IH544 cam bearing installation

Another try, logged in this time.

Got my reman cam and a new front cam bearing (same part number as the spun one). It slides smoothly onto the front bearing surface of the cam. The shop manual just tells me to drive it in with the special IH tool which of course I don't have. I put the cam in the engine, slid the bearing over the cam (right way around, with the holes lined up), and set about to drive the bearing in with a wooden block and a mallet. Got it started and found that the camshaft wouldn't turn and that the amount of force that appeared to be needed to drive the bearing further seemed excessive. I don't want to crumple the bearing or end up with the cam siezed in the engine. How should I proceed?
 
If you have a response to John's post, please reply to this message instead of his top message. We are having a technical difficulty with his post. Replies to this will work though.

Sorry for inconvenience.
Chris
 

It may already be too late. In beating it in, if you got off-kilter a little bit, you galled the bearing surface of the cam shaft.

They make cam bearing installation tools, which you should be able to rent at AutoZone or NAPA. It's a rather long shaft with various cones and threaded parts that you can use to press cam bearings in place.
 
> It may already be too late. In beating it in, if
> you got off-kilter a little bit, you galled the
> bearing surface of the cam shaft.

No damage. The bearing surface of the camshaft is unmarked and the bearing still runs smoothly on it. I didn't "beat" it. I tapped it with a mallet but stopped as soon as was obvious that this approach wasn't working.

> They make cam bearing installation tools...

Yes, I'm aware of that. The shop manual tells me to use one, but then it tells me to use a special tool for every third procedure.

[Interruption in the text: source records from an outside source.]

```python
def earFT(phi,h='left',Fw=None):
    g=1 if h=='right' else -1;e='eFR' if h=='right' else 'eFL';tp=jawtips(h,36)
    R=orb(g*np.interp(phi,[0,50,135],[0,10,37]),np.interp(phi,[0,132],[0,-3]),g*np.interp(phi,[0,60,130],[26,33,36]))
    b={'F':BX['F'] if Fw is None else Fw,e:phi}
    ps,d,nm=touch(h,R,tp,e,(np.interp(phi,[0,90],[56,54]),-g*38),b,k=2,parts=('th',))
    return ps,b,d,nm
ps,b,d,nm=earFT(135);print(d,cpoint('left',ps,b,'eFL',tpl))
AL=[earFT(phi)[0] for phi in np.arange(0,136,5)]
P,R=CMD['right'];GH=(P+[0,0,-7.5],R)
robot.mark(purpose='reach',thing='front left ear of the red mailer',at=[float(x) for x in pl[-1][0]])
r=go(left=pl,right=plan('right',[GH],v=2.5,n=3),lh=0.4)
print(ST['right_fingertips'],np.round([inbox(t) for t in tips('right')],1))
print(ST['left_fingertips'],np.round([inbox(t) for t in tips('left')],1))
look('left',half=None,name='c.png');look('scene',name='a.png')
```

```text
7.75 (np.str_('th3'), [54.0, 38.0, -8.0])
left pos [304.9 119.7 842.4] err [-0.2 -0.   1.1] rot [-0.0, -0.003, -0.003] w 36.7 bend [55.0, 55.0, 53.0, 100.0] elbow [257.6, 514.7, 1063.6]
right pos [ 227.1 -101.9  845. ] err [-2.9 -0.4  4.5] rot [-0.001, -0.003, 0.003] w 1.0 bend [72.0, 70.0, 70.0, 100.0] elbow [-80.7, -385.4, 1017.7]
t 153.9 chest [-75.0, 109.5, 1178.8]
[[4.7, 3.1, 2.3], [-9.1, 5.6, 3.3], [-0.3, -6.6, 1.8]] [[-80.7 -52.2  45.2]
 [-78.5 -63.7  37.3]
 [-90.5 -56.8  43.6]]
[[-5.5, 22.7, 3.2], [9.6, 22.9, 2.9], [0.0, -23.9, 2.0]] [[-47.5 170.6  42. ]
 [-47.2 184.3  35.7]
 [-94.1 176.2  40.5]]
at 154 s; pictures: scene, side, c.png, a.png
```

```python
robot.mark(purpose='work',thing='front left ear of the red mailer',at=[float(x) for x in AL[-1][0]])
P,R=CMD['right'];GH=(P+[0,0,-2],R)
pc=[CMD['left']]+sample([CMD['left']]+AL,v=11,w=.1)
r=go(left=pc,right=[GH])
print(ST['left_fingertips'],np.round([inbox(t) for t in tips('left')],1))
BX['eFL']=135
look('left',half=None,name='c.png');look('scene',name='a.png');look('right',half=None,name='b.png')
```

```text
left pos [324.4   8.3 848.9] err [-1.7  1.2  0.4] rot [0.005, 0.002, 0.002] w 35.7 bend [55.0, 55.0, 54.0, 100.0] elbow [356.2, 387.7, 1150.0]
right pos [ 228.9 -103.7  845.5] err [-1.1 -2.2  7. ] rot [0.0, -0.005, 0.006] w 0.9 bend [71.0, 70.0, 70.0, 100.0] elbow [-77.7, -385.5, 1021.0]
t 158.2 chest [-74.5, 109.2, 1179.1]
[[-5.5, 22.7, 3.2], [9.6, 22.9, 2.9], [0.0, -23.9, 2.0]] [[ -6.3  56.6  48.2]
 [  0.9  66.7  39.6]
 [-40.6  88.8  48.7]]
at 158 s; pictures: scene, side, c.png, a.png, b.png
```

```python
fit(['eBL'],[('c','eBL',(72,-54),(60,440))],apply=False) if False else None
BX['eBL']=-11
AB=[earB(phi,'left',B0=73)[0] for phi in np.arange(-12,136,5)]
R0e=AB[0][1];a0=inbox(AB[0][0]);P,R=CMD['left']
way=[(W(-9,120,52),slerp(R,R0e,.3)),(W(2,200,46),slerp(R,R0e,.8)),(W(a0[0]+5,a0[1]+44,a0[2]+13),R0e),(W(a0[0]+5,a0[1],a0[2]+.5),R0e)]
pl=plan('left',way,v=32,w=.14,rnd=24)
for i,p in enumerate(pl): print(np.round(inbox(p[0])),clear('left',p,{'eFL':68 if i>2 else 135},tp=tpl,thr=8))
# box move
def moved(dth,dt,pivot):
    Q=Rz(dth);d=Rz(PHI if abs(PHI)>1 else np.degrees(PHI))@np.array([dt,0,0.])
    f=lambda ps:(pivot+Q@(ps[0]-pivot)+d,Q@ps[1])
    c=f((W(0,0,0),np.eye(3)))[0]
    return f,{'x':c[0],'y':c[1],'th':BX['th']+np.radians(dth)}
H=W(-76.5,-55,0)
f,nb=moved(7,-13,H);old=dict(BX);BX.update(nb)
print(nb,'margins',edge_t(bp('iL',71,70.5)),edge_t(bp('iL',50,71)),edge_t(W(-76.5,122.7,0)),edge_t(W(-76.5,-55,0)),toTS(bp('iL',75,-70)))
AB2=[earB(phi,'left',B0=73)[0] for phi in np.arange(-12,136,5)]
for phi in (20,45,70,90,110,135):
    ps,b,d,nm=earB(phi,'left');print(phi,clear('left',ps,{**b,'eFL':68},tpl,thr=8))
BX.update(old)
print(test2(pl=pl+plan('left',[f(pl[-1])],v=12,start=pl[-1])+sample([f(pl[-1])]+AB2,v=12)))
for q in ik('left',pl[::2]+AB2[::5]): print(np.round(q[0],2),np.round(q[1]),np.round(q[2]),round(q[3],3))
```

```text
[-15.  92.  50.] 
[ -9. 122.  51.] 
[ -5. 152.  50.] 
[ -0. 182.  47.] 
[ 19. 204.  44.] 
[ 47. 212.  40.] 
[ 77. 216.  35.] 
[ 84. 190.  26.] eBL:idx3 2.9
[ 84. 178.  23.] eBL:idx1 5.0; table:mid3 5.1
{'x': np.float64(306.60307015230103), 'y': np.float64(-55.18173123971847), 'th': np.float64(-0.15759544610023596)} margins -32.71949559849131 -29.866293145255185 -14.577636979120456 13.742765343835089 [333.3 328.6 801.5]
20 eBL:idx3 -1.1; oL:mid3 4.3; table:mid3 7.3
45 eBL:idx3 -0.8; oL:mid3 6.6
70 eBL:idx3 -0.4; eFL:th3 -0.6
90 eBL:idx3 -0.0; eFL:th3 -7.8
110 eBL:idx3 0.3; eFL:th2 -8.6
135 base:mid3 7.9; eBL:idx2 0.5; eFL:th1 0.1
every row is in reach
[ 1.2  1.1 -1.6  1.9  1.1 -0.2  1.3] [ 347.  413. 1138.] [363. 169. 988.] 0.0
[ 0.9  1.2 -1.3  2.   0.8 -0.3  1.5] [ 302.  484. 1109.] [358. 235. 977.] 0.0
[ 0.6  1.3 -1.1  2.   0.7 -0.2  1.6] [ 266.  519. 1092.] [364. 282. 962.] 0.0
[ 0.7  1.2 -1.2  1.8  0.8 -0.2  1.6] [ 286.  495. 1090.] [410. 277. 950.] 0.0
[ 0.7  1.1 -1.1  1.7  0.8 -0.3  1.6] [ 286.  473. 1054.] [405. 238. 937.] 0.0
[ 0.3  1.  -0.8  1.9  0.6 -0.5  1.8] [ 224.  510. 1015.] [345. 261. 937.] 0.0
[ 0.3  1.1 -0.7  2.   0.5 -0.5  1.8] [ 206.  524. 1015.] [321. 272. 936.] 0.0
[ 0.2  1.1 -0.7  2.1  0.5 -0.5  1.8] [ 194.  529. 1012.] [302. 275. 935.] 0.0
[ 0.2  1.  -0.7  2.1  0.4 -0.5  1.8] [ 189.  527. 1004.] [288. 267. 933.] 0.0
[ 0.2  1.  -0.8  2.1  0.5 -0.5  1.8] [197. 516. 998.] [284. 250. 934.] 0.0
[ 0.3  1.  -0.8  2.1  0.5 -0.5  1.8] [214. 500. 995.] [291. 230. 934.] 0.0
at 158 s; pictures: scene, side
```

> ...which you should be able to rent at AutoZone
> or NAPA.

The nearby NAPA doesn't have one and the nearest Autozone is about 100 miles away.

Thamk you.
 
You shold have your local auto machine shop to install that bearing and then they will probably need to hone the bearing for clearance. Hal
 
Thank you for your kind suggestion, but I have neither money nor time to hire the work done. I'm not rebuilding this engine. I'm repairing it so that I can get it back to work. I've fabricated a bearing installation tool with which I am going to install the brearing tomorrow.
 
Take a steel plate and put it insde the block behind the journal in the block for the cam bearing and place another on the outside of the block with the bearing lined up in place and with a bolt you can pullit in without damage to either the bearing or the cam and just stack washers up if the threads aren't long enough to pullit fully into place. much better than tring to drive it and can be controlled for tension then just slip the cam in.The plates will obviously need holes drilled in them for the bolt probably about a 3/4 or 5/8 would be big enough and if your worried about alignmentuse pipe sections over the bolt to fill the void in the bore just be sure they are shorter than the journal thickness.
Hope this helps. I've pulled many a seals and bearings into place this way.
 
> Your engine oil pressure is determined by close
> tolerances on the cam bearings.

Only if they are so loose that the pressure cannot reach the 38 psi limit set by the oil pressure regulator.
 
You've described approximately what I intend to do. I've got the tool mostly finished. I cut a circular groove the diameter of the bearing in a square of 3/4" plywood. I then used the same tool to make a plywood disk that just fills the bearing. The two pieces will be glued and screwed together and then drilled out to 3/4 or 7/8. I will screw a 7/8 washer to the disk end (the "inside"), back up the square of plywood (the "outside") with a stack of washers, put something (haven't decide what yet: depends on what's in the scrap pile) across the inside of the block, slip the bearing onto the disk, and crank it in with a bolt, a nut, and a couple of wrenches. I will, of course, make sure the holes are lined up and it's right way around.